I was thinking the same thing about the second command not having an authenticated session established and it failing, and I also proved that by testing it manually in a command-line. I was hoping that an idea like the semicolon chain you provided would work, that is what I was looking for, but unfortunately it did not. I’m going to have to use the .ps1 script to do what I need.

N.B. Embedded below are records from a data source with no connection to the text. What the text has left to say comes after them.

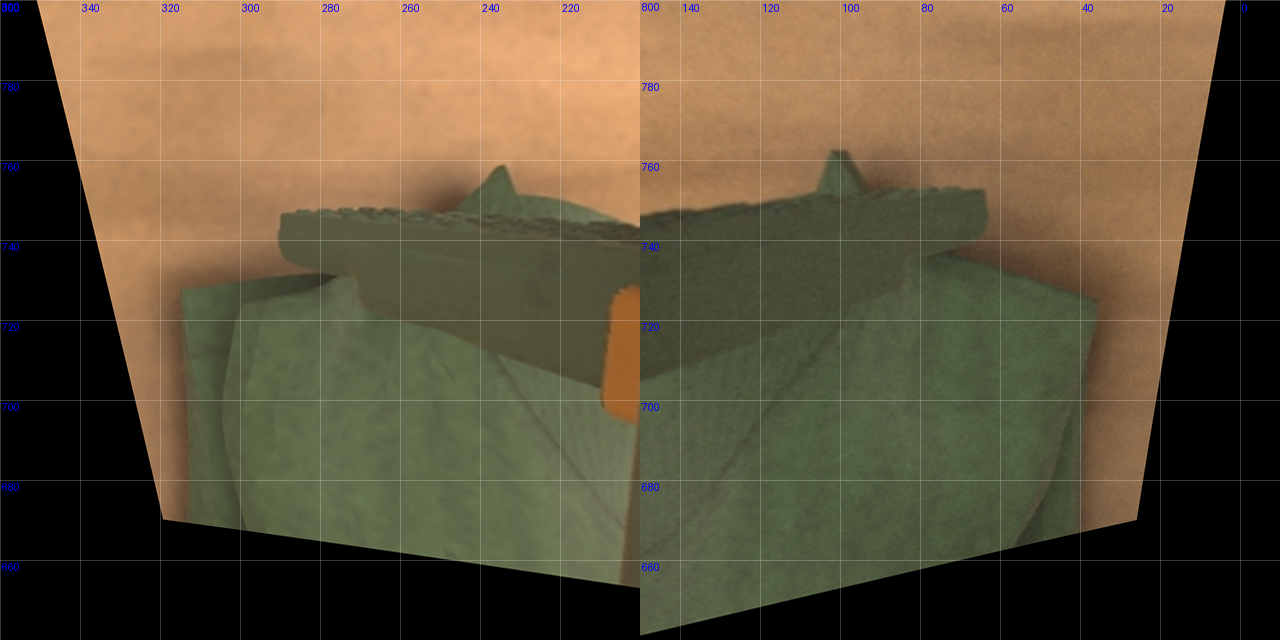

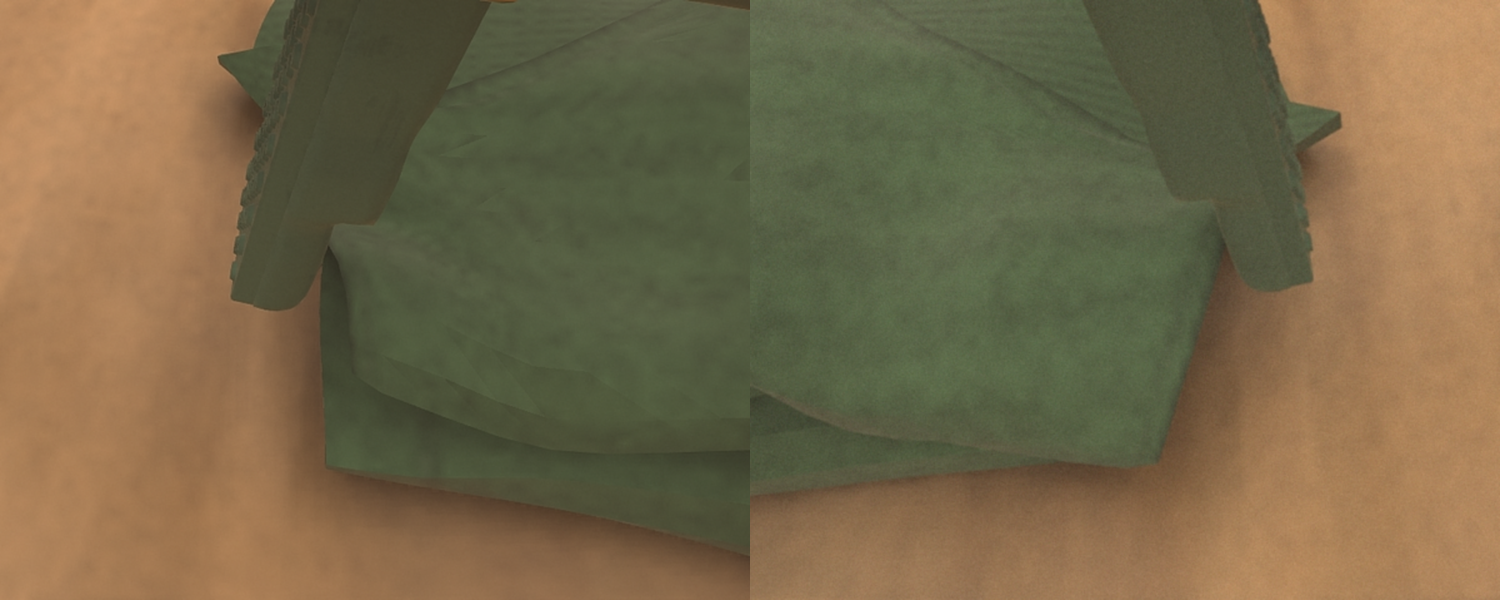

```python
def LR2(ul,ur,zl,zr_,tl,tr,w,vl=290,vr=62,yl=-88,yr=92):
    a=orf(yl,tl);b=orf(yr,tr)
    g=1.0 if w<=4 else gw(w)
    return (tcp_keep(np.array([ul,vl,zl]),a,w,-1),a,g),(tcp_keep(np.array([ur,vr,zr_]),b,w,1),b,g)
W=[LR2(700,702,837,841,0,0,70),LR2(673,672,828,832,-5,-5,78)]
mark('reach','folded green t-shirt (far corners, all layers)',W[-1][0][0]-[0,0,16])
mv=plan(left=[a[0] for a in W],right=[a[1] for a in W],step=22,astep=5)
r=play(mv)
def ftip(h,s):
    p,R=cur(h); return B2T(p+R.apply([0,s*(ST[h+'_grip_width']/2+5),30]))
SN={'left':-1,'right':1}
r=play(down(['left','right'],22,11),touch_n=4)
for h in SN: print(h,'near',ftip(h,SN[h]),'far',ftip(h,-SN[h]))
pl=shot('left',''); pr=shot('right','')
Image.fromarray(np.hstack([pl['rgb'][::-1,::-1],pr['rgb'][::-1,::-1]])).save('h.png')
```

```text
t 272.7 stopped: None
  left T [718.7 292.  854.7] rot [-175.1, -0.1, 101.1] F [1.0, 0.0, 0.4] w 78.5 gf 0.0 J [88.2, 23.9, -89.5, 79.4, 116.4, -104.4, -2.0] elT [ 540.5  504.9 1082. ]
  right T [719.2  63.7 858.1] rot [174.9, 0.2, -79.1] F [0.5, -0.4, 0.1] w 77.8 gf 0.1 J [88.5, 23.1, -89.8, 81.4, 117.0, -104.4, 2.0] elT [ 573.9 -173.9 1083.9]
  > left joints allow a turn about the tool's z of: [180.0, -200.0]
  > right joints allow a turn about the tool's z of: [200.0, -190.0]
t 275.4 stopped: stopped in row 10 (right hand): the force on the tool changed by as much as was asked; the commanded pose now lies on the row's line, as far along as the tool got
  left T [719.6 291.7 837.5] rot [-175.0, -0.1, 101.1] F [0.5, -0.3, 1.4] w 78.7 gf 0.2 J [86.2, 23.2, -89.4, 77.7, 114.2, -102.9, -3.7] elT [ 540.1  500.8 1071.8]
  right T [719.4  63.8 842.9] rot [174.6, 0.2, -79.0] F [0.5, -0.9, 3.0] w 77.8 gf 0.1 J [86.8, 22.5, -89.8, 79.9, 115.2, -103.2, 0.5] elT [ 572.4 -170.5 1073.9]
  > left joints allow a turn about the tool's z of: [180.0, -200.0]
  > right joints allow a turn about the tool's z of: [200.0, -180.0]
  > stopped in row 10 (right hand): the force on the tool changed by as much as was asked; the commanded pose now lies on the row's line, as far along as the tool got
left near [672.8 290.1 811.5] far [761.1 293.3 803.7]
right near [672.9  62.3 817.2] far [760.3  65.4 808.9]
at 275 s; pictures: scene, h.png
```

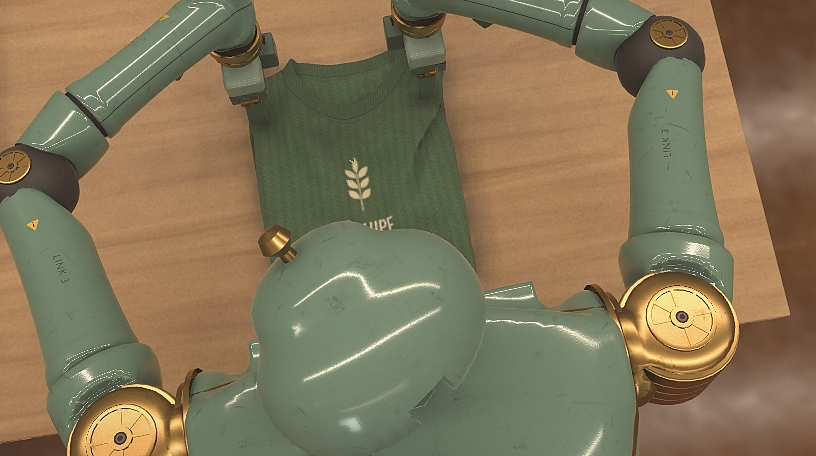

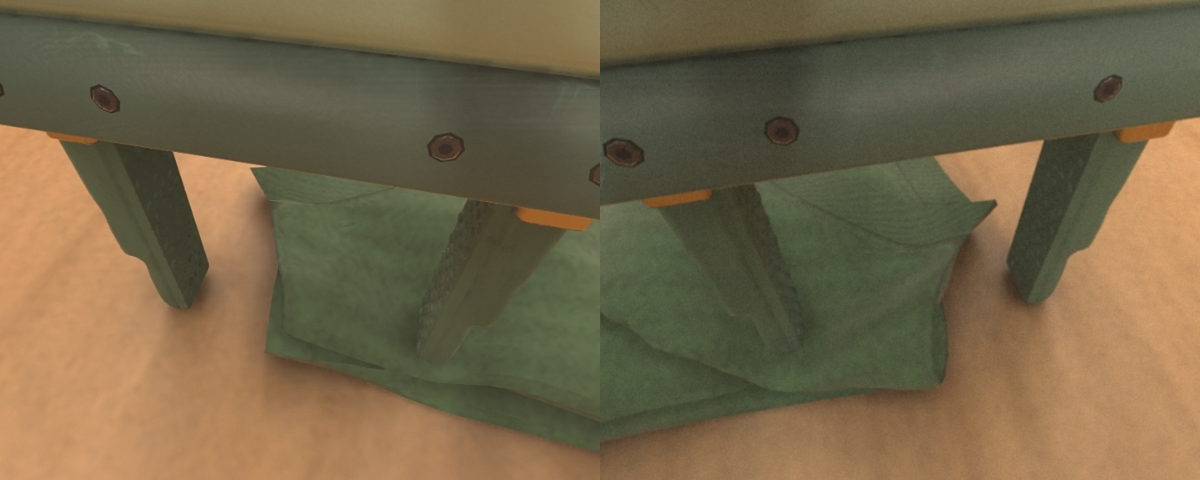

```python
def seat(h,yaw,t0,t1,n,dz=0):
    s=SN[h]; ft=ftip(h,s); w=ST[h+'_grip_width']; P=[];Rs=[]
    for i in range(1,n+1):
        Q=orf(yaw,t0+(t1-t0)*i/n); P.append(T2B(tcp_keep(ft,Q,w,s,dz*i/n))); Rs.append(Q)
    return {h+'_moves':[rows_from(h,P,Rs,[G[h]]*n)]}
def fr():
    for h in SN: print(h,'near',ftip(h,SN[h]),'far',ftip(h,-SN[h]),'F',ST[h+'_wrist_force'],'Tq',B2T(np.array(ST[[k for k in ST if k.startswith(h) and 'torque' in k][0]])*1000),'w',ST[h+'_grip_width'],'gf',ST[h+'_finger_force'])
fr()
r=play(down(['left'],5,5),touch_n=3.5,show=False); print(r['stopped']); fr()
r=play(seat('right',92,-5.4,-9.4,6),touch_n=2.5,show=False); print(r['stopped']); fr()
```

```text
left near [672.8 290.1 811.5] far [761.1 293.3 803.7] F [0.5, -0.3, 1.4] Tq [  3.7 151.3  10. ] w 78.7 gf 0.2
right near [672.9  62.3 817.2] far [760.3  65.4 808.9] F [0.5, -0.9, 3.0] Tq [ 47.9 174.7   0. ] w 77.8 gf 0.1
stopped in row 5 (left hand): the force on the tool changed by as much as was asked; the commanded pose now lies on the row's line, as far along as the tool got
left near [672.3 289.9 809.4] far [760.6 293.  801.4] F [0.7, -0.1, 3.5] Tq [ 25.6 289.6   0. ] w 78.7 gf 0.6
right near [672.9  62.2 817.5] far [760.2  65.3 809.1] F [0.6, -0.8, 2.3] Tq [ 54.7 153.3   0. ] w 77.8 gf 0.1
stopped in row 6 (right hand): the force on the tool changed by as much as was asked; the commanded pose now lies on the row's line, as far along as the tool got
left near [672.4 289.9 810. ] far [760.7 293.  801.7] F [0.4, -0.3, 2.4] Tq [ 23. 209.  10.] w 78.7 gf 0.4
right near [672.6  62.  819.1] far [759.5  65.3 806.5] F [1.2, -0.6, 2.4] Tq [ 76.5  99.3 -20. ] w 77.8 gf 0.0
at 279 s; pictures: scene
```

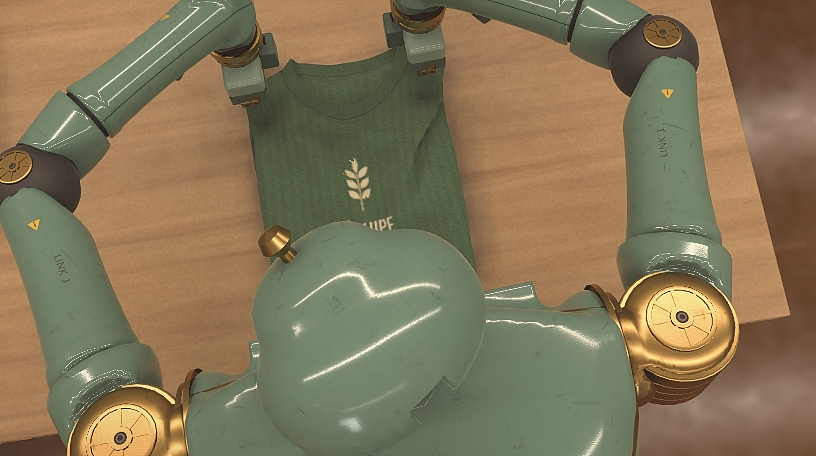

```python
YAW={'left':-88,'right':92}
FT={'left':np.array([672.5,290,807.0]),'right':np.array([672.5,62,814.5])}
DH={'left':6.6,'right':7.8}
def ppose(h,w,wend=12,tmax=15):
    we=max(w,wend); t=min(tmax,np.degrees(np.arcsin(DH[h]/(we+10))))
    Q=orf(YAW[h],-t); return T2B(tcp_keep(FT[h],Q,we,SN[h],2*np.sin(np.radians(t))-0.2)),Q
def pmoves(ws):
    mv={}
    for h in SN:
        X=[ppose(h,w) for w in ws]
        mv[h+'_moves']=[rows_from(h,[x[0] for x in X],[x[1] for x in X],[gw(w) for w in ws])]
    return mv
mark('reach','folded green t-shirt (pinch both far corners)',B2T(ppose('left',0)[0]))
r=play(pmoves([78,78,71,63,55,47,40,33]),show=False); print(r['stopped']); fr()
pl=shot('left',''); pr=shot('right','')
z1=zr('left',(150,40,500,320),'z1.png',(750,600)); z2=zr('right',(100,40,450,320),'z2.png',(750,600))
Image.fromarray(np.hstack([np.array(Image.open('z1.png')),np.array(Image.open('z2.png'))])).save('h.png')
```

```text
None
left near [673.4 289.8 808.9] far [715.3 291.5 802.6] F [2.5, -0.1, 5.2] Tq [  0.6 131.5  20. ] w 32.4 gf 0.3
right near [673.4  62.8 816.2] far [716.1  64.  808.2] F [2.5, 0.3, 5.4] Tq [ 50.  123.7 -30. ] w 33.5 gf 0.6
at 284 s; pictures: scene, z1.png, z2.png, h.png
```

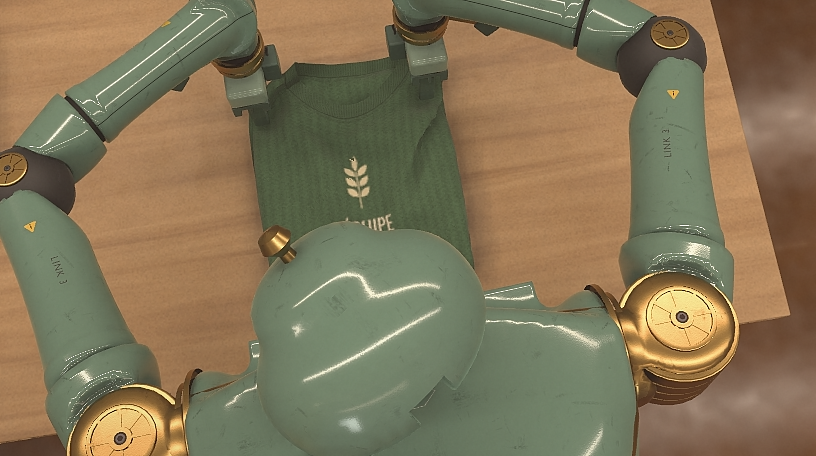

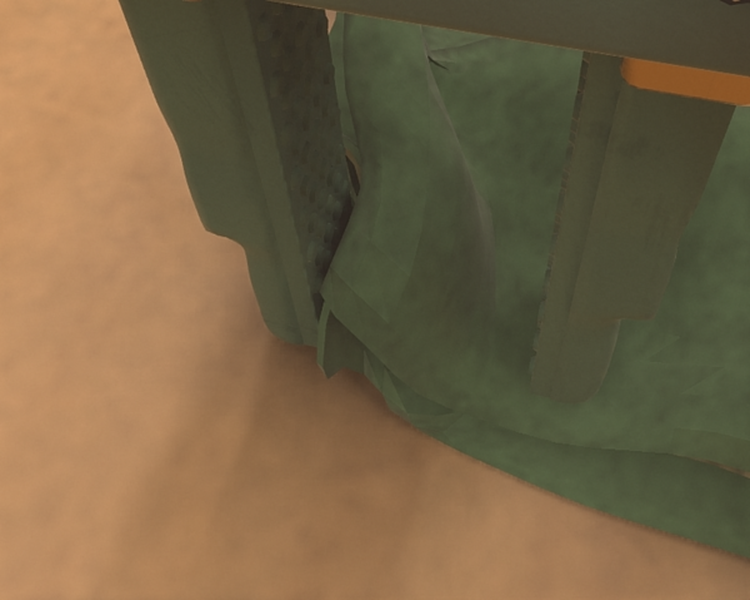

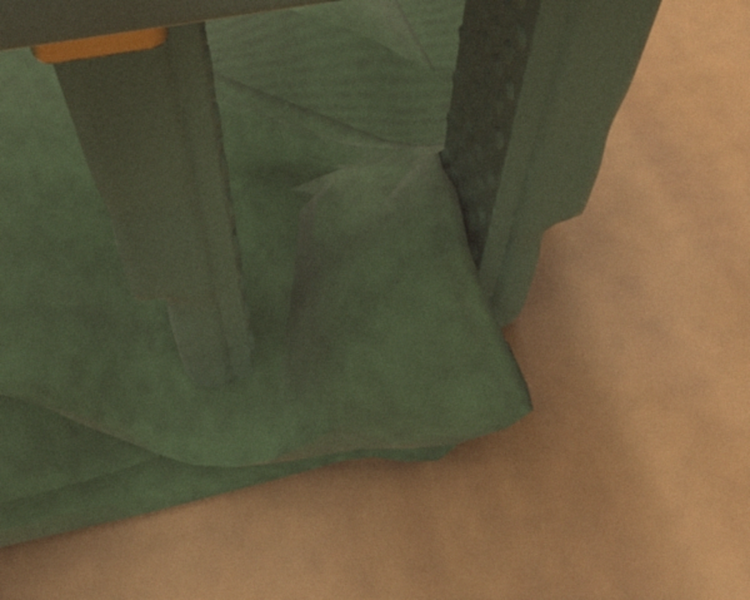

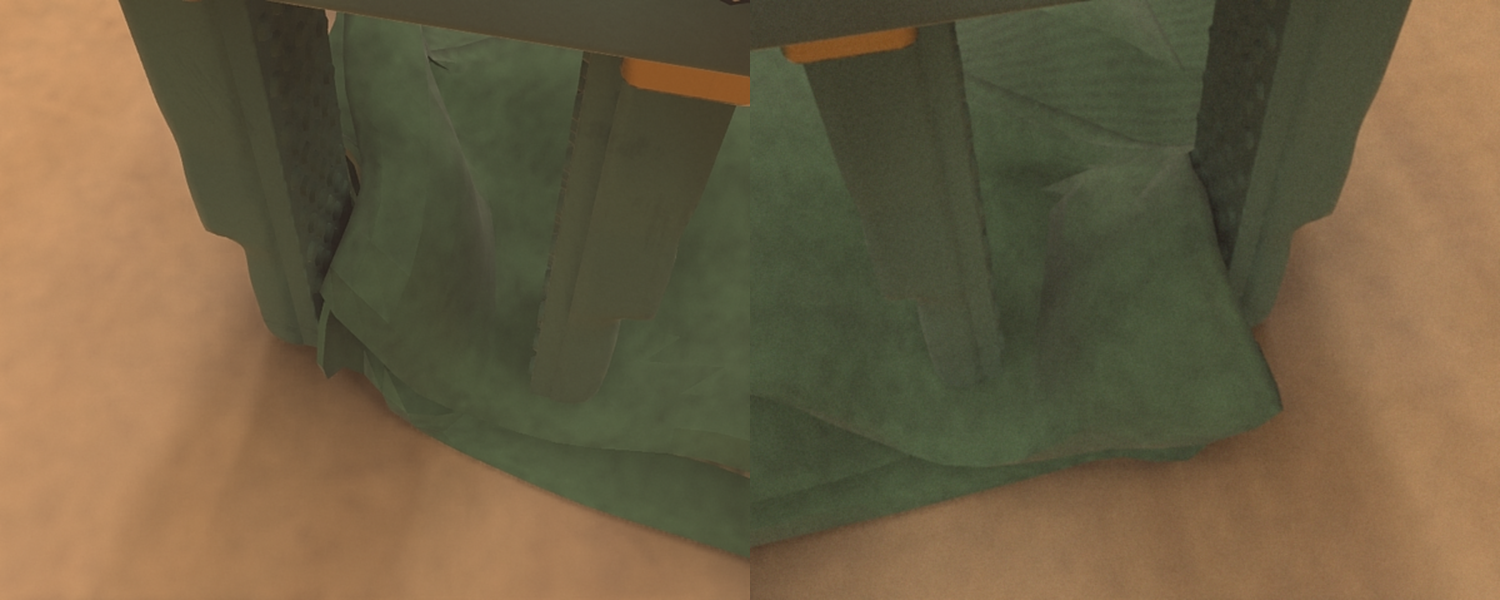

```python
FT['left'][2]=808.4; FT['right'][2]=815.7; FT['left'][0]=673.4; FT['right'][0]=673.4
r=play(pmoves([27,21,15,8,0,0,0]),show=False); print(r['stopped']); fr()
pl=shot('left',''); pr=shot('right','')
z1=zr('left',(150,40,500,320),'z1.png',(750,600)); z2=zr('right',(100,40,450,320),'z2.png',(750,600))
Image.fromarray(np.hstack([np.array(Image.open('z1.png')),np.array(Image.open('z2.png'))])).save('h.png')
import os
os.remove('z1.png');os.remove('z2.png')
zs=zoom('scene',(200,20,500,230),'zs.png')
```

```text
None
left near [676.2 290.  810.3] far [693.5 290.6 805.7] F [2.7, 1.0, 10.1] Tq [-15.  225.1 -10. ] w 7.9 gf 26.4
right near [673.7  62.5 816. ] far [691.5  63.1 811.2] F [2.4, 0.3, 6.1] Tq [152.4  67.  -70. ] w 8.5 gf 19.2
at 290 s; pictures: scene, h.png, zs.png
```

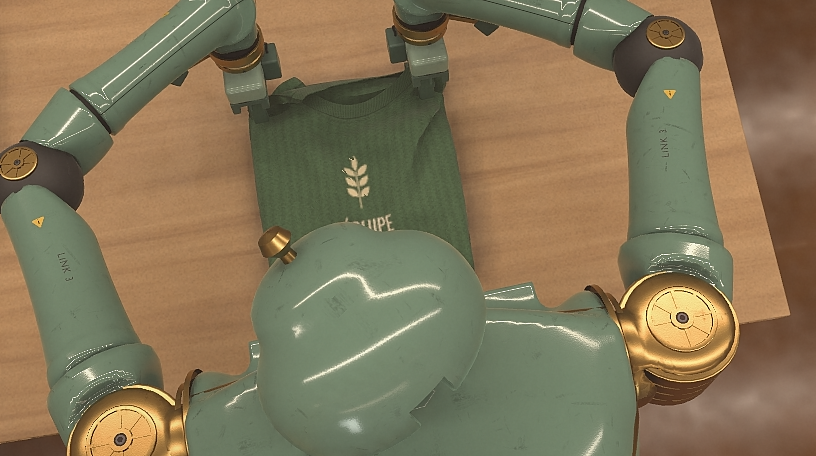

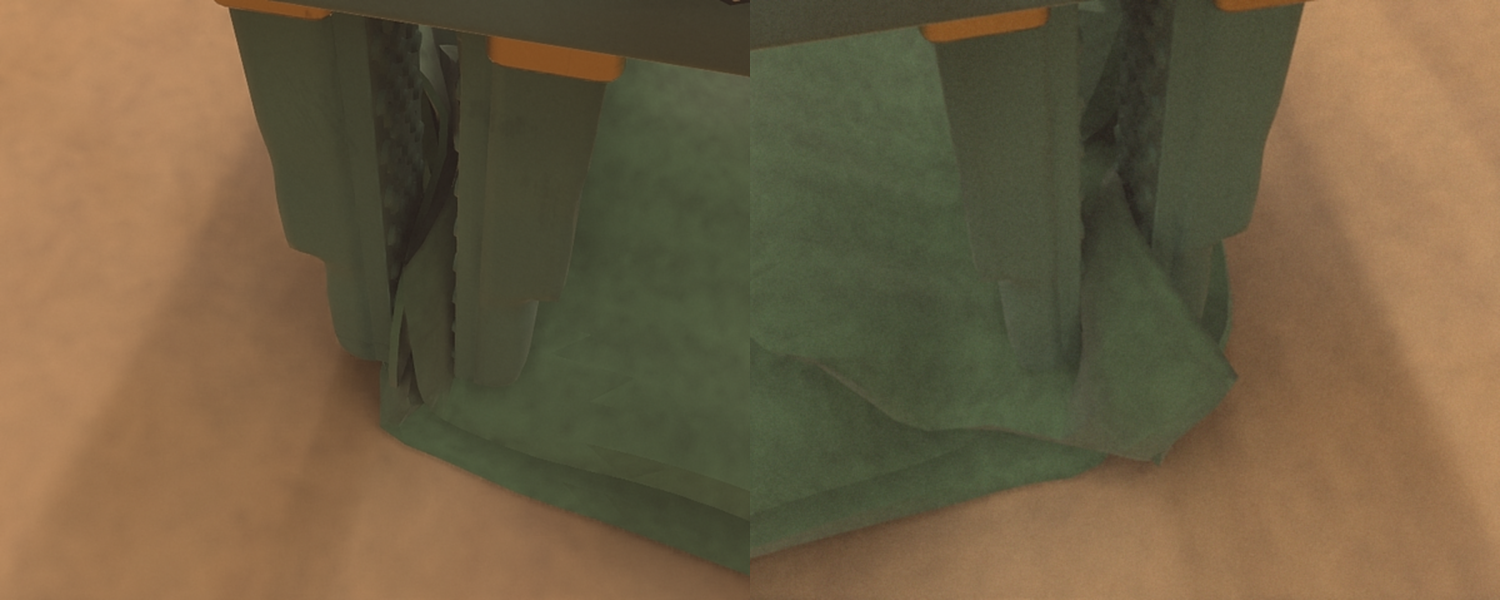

I feel it’s a bit more inefficient to have to use a script for such a simple task as creating a snapshot, but that’s the only way I see to do it with VMware.
Thanks again for helping with this, and I’ve tested it and have it working by calling the .ps1 script.
June 19, 2019 at 4:23 pm #11639Magnus KnightParticipantI have one other question, that I believe is the final piece to my puzzle with patching these sensitive servers. I just asked here since I didn’t want to clutter up the forum with extra posts.
Some of the servers that need patching are business critical Microsoft SQL servers. If a patch breaks these servers, then business stops, which of course is very bad. If a patch breaks the SQL server, my plan is to just revert back to the VMware snapshot that I took before patching, and if everything works and nothing breaks then I delete the snapshot.
What I would like to be able to do in BatchPatch is query specific services on remote servers (such as “SQL Server (MSSQLSERVER)” and if the service is not started, then stop the job queue so that the snapshot is not deleted and I can try to fix the issue.
I see in the Job Queue there are options for Terminate/Abort queue if previous action fails, so I think there should be a way to leverage this to stop if I can create a failure condition for a specified stopped service, but that is where I seem to be stuck. A query can tell me if a service is stopped, but the query will succeed and not be a failure.
Is there anything I’m overlooking in BatchPatch that will allow me to terminate a Job Queue/Advanced Multi-Row Sequence if a specific service on a remote server doesn’t start?
June 19, 2019 at 4:35 pm #11640dougModeratorYou can use the example at this link for guidance. It doesn’t do *exactly* what you are trying to do, but it does something very similar. Essentially you just need to have your script return 0 if the service is started and a non-0 int (such as 1 or -1) if the service is stopped. If you use ‘Terminate queue if previous action fails/errors’ immediately after your script deployment, then it will terminate the queue if the script returns anything other than 0.
batchpatch-custom-script-integration-install-windows-updates-only-after-stopping-a-specified-service
August 17, 2019 at 1:24 pm #11673renedevriesParticipantprobably you need VMware PowerCLI on the batchpatch machine to get this work.